The Kansas Corporation Commission on Tuesday approved the 122-mile “V” route in southwest Kansas that will stretch from near Spearville to east of Medicine Lodge. The decision was the last regulatory hurdle and clears the way for buying land along the route.
Construction is planned to begin in 2013 with the line going into service in 2014.
“The V-Plan will improve electric reliability and enable energy developers to tap into the transmission grid, further establishing a competitive energy market in the state,” Carl Huslig, an executive with ITC Great Plains, said in a statement. “This will contribute to a more robust transmission grid that will benefit Kansas and the entire region.”
ITC Great Plains is a subsidiary of ITC Holdings, a Michigan company that operates several high-voltage lines in the Midwest.

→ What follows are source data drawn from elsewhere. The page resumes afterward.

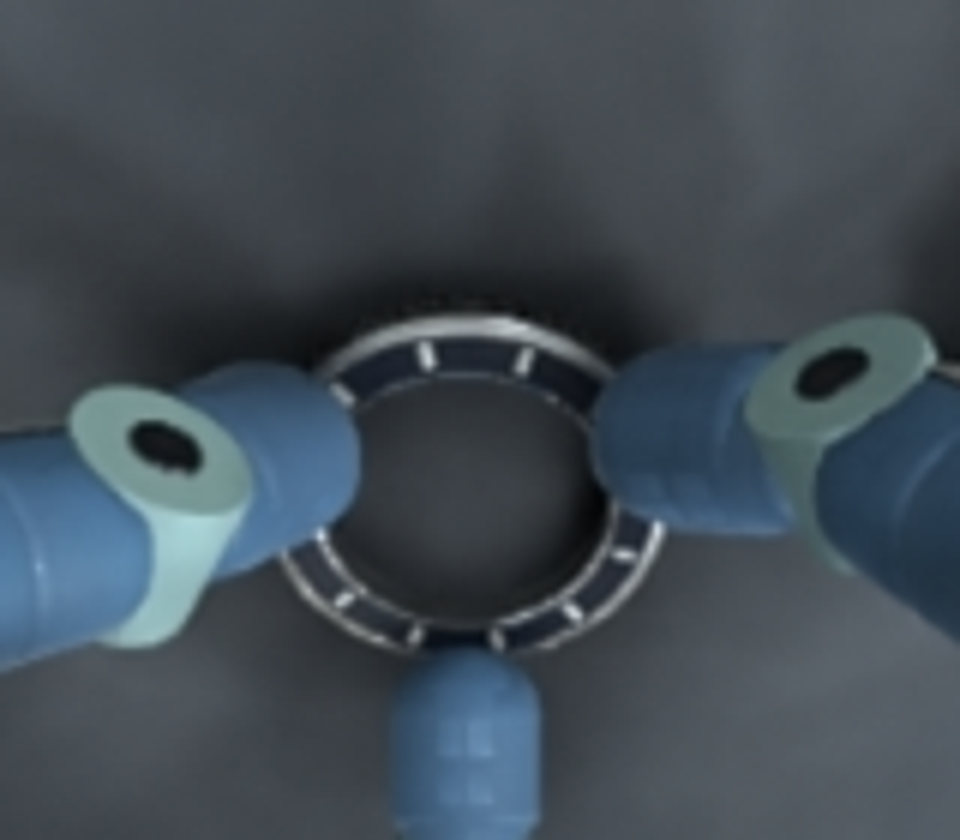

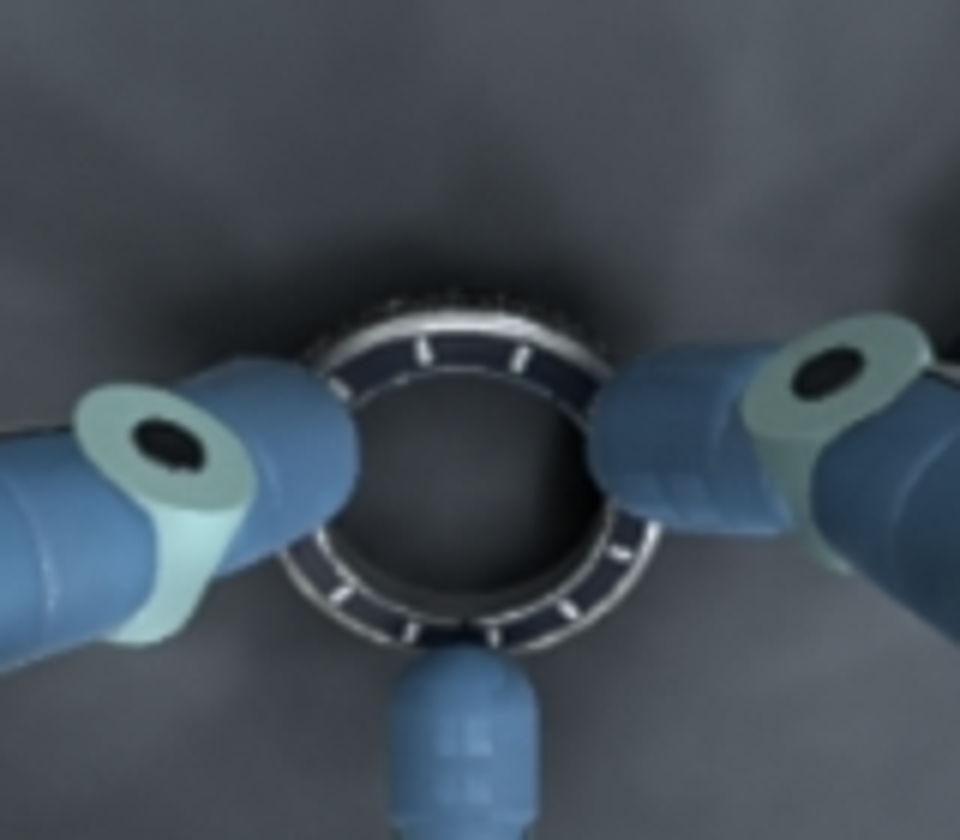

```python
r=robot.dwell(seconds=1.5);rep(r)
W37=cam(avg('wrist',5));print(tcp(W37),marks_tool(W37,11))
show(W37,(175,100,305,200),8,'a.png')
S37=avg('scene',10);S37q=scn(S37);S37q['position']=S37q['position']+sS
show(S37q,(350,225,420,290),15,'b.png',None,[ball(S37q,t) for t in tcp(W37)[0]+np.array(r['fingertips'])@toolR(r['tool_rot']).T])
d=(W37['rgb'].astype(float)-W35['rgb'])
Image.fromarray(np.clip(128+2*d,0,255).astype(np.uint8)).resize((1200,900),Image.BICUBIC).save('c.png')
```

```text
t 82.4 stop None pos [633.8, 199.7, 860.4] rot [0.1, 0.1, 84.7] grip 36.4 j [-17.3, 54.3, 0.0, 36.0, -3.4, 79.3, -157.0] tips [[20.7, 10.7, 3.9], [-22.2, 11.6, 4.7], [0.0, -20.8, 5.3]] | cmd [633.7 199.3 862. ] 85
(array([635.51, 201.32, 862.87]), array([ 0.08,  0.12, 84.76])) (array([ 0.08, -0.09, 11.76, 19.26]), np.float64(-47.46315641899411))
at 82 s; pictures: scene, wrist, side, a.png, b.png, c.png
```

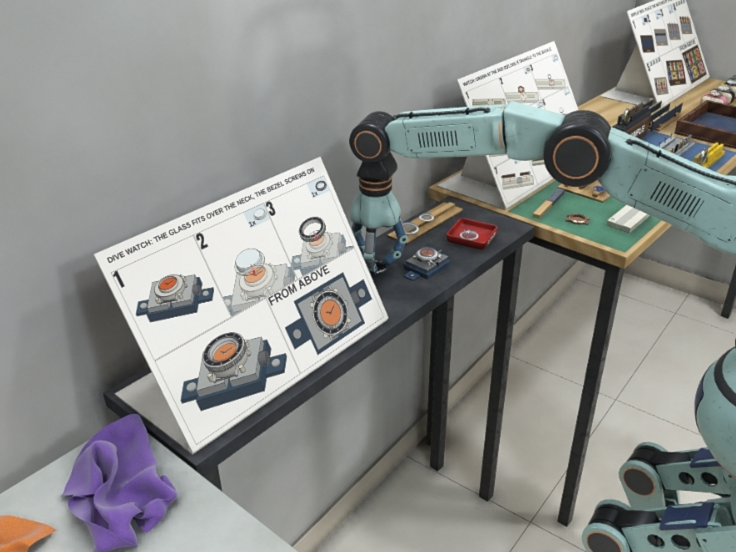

The Kansas line is being built with local utility partners Sunflower Electric Power Corp. and Mid-Kansas Electric Co.
The regulatory decision follows the commission’s recent approval of a $200 million high-voltage line that will hook into the V line at Medicine Lodge and run to Oklahoma. That line will help export wind energy to other states and is being built by Prairie Wind Transmission, which has Westar Energy as a partner.
Kansas officials have pushed for the lines to be built to help revive the state’s wind energy industry, which has limited avenues to send power to other states.
The lines also have attracted critics, who raised concerns about their rising costs. The line to be built by Prairie Wind Transmission has seen its cost double, in part because of a change in the route to avoid the habitat of the little prairie chicken. Utility customers in several states including Kansas and Missouri will foot the bill.
The V route approved Tuesday by the KCC includes minor changes from the original route because of concerns of some landowners. The route travels through Ford, Clark, Kiowa and Barber counties.